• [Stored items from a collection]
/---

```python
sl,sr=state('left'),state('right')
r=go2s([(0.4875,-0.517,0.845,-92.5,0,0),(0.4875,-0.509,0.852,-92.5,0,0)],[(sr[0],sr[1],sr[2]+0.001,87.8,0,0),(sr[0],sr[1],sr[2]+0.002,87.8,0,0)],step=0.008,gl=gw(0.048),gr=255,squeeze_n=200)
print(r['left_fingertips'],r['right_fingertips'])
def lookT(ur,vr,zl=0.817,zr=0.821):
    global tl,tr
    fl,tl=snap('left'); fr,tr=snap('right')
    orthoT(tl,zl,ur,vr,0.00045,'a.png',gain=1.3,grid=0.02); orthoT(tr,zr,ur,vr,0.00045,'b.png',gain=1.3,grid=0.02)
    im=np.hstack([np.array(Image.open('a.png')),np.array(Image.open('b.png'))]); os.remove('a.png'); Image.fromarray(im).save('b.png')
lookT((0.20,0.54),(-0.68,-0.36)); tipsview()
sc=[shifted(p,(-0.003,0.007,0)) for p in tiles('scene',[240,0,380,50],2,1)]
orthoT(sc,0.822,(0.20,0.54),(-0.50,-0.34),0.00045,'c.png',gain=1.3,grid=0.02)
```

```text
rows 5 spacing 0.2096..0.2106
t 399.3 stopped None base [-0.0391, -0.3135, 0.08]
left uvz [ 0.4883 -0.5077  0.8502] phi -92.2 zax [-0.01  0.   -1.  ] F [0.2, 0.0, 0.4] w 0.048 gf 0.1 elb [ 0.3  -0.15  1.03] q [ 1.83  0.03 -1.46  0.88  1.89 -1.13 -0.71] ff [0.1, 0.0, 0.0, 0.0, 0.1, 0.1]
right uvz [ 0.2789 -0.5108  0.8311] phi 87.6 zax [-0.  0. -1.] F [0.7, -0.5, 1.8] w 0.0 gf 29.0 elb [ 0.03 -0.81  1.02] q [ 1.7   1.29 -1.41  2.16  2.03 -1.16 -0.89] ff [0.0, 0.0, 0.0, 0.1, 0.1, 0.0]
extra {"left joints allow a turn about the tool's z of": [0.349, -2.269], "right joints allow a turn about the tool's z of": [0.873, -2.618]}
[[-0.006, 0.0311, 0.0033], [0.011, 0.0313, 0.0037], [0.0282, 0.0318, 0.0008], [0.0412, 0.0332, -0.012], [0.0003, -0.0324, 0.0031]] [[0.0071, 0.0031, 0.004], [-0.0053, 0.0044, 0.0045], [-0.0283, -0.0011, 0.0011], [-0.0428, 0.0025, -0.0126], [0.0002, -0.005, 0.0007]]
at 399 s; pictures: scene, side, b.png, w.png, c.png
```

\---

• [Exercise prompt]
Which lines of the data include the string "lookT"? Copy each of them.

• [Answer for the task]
def lookT(ur,vr,zl=0.817,zr=0.821):
lookT((0.20,0.54),(-0.68,-0.36)); tipsview()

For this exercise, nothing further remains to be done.